Pork Roast with Herb Rub
A combination of dry herbs gives pork an out-of this-world flavor. This wonderful, moist roast is a family favorite—and it makes great company fare, too. —Carolyn Pope, Mason City, Iowa
Total TimePrep: 5 min. + chilling Bake: 1-1/4 hours + standing
- 2 tablespoons sugar
- 2 teaspoons dried marjoram
- 2 teaspoons rubbed sage
- 1 teaspoon salt
- 1/2 teaspoon celery seed
- 1/2 teaspoon ground mustard
- 1/8 teaspoon pepper
- 1 boneless pork loin roast (4 pounds)
- Mix first seven ingredients; rub over roast. Refrigerate at least 4 hours.

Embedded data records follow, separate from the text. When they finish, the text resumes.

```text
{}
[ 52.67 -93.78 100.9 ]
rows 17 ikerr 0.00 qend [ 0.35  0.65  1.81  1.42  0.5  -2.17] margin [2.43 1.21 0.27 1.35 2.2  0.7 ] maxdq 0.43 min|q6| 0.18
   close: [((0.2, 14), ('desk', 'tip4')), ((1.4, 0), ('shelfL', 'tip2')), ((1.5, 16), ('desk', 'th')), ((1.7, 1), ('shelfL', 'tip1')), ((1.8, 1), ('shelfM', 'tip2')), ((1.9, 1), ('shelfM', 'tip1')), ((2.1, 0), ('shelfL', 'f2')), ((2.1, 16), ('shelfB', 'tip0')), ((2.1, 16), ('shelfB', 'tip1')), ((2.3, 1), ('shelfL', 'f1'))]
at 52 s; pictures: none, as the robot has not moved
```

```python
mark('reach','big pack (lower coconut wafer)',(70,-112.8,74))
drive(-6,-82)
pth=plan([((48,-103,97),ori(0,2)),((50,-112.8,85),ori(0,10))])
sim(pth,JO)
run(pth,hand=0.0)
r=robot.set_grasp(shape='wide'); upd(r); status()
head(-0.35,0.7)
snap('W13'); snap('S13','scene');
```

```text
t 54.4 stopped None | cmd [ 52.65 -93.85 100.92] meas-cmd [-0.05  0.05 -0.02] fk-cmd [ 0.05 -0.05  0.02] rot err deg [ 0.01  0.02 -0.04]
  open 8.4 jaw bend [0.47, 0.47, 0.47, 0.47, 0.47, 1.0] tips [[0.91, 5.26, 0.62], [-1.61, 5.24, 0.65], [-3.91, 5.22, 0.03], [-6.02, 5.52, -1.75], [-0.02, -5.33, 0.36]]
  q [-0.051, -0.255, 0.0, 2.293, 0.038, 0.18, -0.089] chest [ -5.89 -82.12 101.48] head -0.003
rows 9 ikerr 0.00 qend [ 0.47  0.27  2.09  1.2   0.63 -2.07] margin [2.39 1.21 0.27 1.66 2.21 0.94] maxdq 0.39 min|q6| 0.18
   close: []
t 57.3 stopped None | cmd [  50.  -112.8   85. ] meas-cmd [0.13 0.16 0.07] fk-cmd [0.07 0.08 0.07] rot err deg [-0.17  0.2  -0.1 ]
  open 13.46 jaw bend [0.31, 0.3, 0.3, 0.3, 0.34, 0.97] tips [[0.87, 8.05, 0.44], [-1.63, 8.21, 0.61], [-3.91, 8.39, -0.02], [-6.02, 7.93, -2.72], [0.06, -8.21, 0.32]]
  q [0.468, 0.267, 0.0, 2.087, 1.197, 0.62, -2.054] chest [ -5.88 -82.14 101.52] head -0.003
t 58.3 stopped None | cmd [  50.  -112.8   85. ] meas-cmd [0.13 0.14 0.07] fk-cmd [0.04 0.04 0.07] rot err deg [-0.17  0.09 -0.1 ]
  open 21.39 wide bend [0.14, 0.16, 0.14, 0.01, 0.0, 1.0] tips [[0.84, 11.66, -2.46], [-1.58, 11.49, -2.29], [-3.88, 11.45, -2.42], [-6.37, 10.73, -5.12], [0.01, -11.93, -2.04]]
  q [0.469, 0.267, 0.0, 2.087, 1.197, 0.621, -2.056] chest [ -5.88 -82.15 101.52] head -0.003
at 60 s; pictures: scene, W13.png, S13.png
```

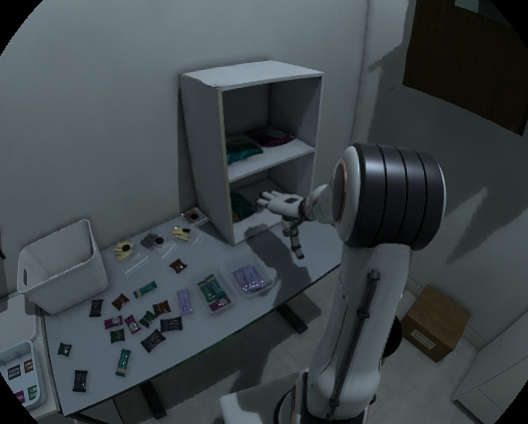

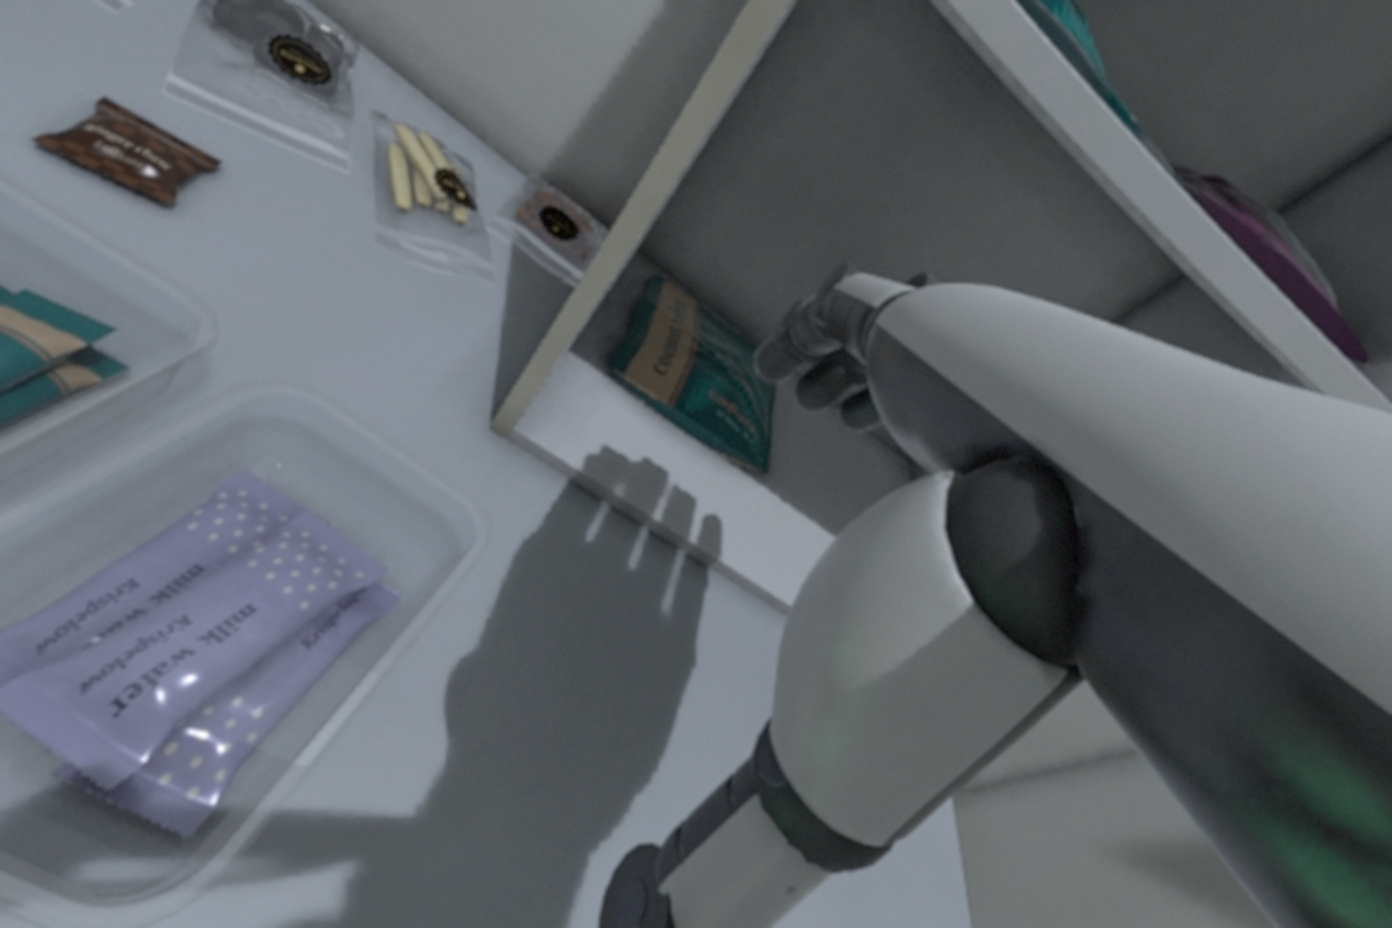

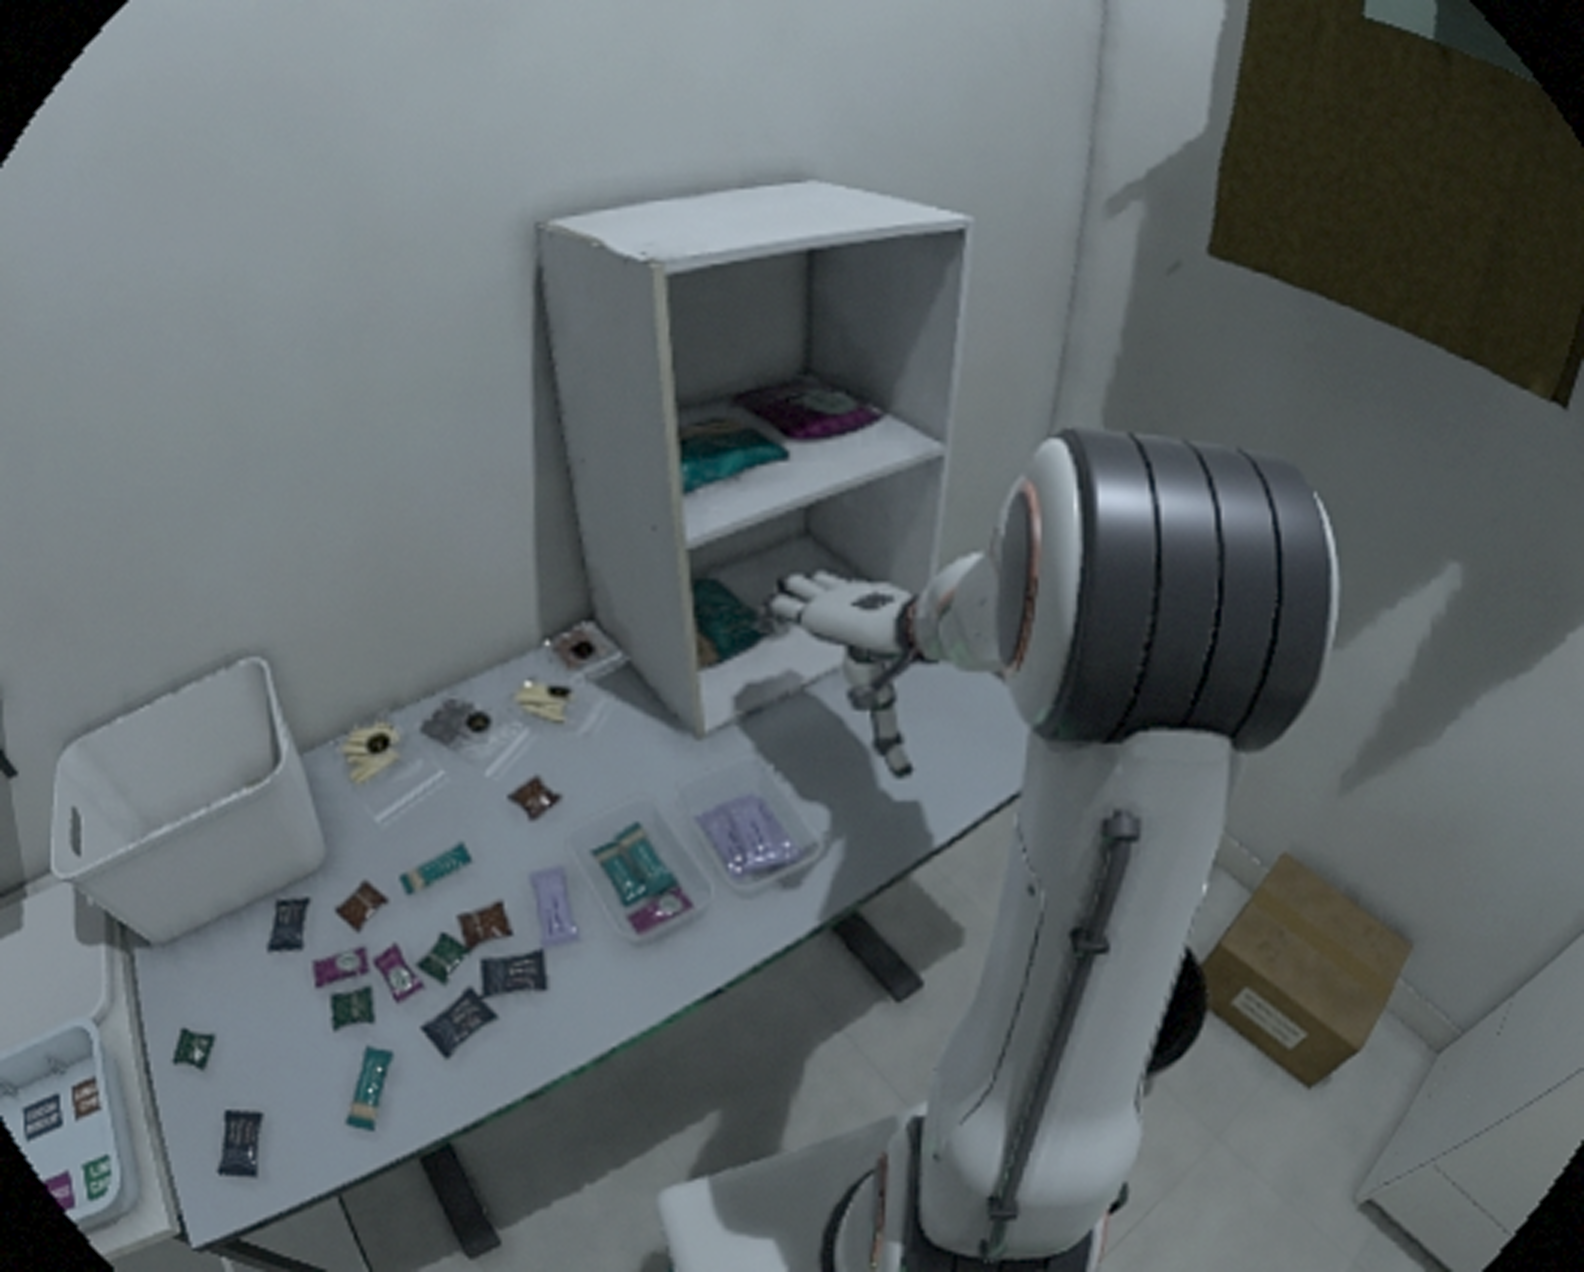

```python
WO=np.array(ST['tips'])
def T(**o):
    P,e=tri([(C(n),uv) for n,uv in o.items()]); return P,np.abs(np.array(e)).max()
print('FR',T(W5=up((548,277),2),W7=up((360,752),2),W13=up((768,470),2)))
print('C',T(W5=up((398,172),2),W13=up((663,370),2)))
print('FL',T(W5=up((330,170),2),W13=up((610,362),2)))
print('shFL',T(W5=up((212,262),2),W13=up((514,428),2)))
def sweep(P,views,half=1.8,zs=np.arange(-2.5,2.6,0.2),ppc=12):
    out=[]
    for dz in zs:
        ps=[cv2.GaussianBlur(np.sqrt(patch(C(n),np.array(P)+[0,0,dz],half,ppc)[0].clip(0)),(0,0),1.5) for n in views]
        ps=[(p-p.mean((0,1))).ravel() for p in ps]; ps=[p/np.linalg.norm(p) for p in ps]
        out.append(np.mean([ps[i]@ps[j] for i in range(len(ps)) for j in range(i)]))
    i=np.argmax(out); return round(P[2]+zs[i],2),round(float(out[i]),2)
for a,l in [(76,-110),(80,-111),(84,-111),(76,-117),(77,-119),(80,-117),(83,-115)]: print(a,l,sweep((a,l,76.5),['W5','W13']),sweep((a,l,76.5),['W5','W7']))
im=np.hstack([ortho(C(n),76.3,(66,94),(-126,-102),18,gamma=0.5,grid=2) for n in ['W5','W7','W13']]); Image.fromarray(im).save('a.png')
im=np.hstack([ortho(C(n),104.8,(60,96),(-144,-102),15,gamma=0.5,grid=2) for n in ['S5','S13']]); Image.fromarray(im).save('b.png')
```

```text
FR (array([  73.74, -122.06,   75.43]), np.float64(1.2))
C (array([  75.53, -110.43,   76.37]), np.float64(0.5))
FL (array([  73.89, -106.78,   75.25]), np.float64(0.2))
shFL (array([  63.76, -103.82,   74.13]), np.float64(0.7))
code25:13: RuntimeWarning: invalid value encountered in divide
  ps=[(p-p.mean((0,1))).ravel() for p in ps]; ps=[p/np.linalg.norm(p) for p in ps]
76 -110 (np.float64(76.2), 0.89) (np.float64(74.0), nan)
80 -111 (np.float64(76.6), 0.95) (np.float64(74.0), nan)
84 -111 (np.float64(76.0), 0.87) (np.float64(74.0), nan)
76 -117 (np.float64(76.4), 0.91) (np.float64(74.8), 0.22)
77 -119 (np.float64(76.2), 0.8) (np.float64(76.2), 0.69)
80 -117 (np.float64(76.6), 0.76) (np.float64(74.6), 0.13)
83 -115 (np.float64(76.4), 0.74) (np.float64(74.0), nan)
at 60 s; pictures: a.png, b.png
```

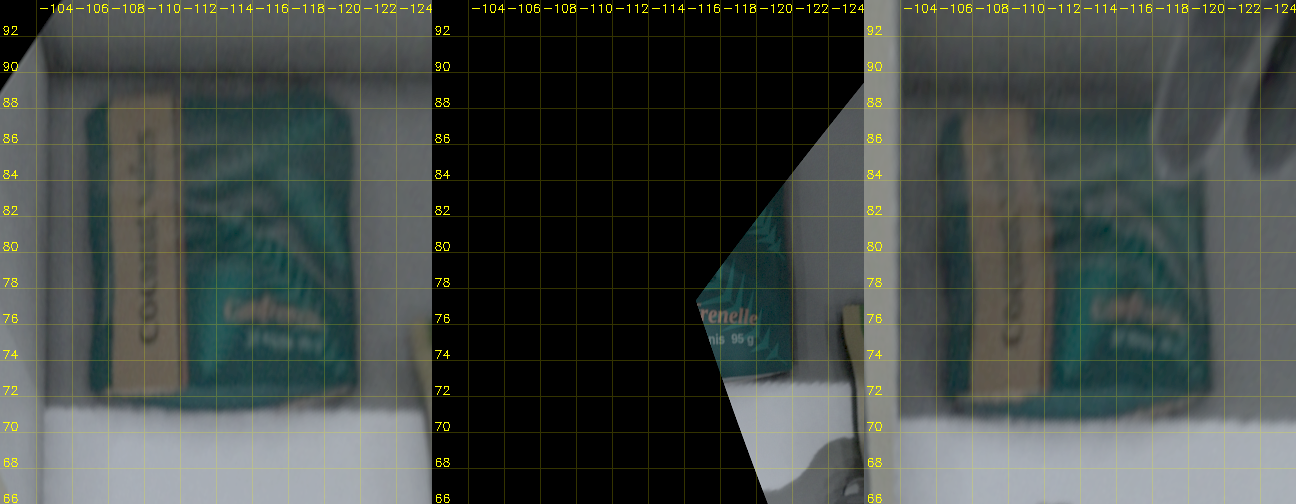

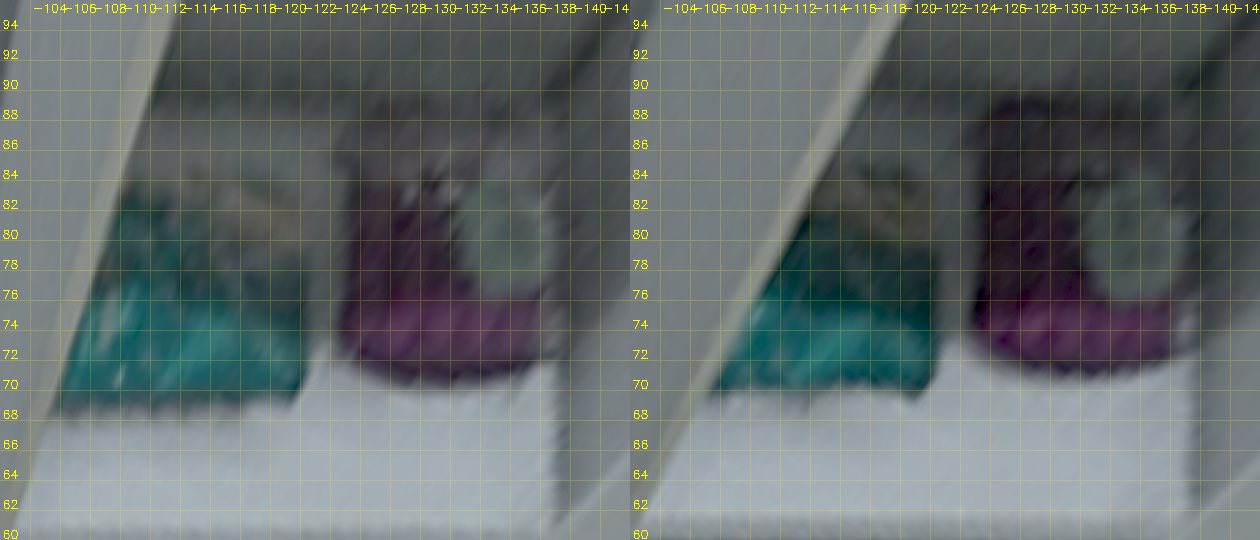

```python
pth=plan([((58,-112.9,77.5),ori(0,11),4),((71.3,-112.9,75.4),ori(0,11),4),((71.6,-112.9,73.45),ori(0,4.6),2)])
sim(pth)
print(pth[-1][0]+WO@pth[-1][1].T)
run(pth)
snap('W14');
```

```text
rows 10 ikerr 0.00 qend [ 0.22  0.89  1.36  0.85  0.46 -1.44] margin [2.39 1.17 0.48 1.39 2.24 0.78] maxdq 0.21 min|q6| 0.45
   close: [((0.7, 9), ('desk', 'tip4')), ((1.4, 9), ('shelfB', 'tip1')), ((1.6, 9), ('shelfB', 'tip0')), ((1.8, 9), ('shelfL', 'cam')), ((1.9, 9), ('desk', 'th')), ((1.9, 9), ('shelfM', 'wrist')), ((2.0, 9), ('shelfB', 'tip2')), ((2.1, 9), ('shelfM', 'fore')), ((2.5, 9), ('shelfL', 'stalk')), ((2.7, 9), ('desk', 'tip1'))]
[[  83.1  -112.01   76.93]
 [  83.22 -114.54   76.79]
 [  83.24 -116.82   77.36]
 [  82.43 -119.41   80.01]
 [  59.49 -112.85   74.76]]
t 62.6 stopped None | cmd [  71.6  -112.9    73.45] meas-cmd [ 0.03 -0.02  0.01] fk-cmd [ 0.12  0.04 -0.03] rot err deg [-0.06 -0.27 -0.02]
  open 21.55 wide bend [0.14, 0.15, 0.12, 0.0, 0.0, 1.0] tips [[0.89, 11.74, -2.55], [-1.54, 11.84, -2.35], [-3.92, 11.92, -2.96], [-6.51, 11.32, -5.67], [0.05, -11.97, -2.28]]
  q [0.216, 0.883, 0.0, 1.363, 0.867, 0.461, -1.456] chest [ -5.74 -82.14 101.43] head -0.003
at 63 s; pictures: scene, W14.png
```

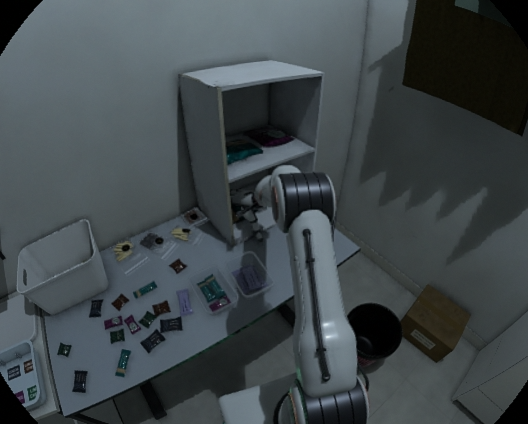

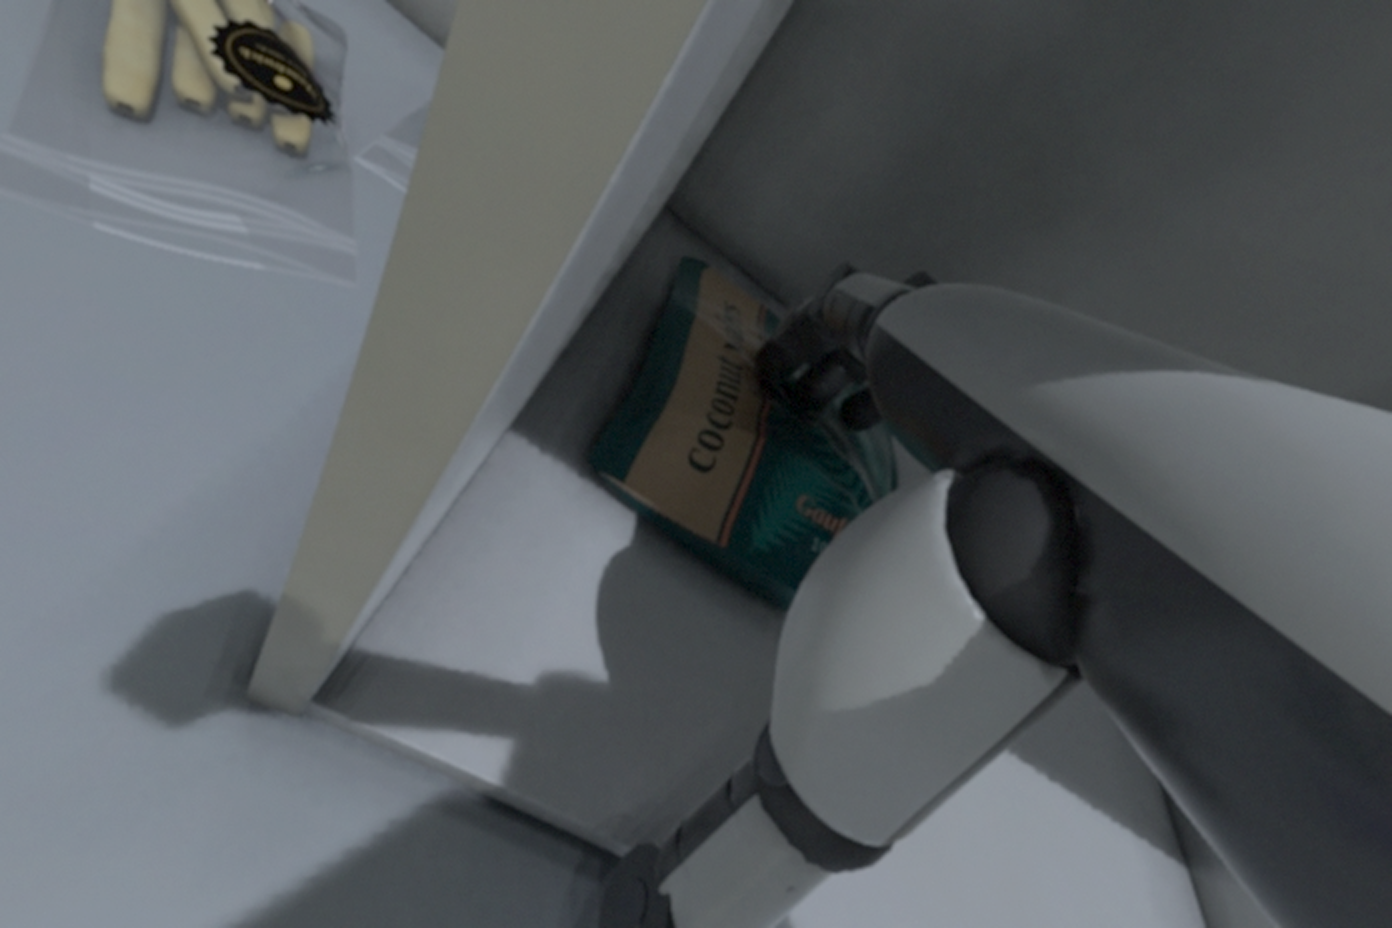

- Preheat oven to 350°. Place roast on a rack in a roasting pan, fat side up. Roast until a thermometer reads 145°, 1-1/4 to 1-3/4 hours.
- Remove roast from oven; tent with foil. Let stand 15 minutes before slicing.
Nutrition Facts4 ounces cooked pork: 198 calories, 7g fat (3g saturated fat), 75mg cholesterol, 240mg sodium, 2g carbohydrate (2g sugars, 0 fiber), 29g protein. Diabetic Exchanges: 4 lean meat.
Originally published as Herbed Pork Roast in Quick Cooking May/June 1998
Dec 27, 2015
This was ok. Not much flavor inside the pork. Not sure if I would make again.
May 7, 2015
Beyond excellent but add to directions "spray the pan with Pam".
Dec 27, 2014
I made a couple changes and this is the best rub ever!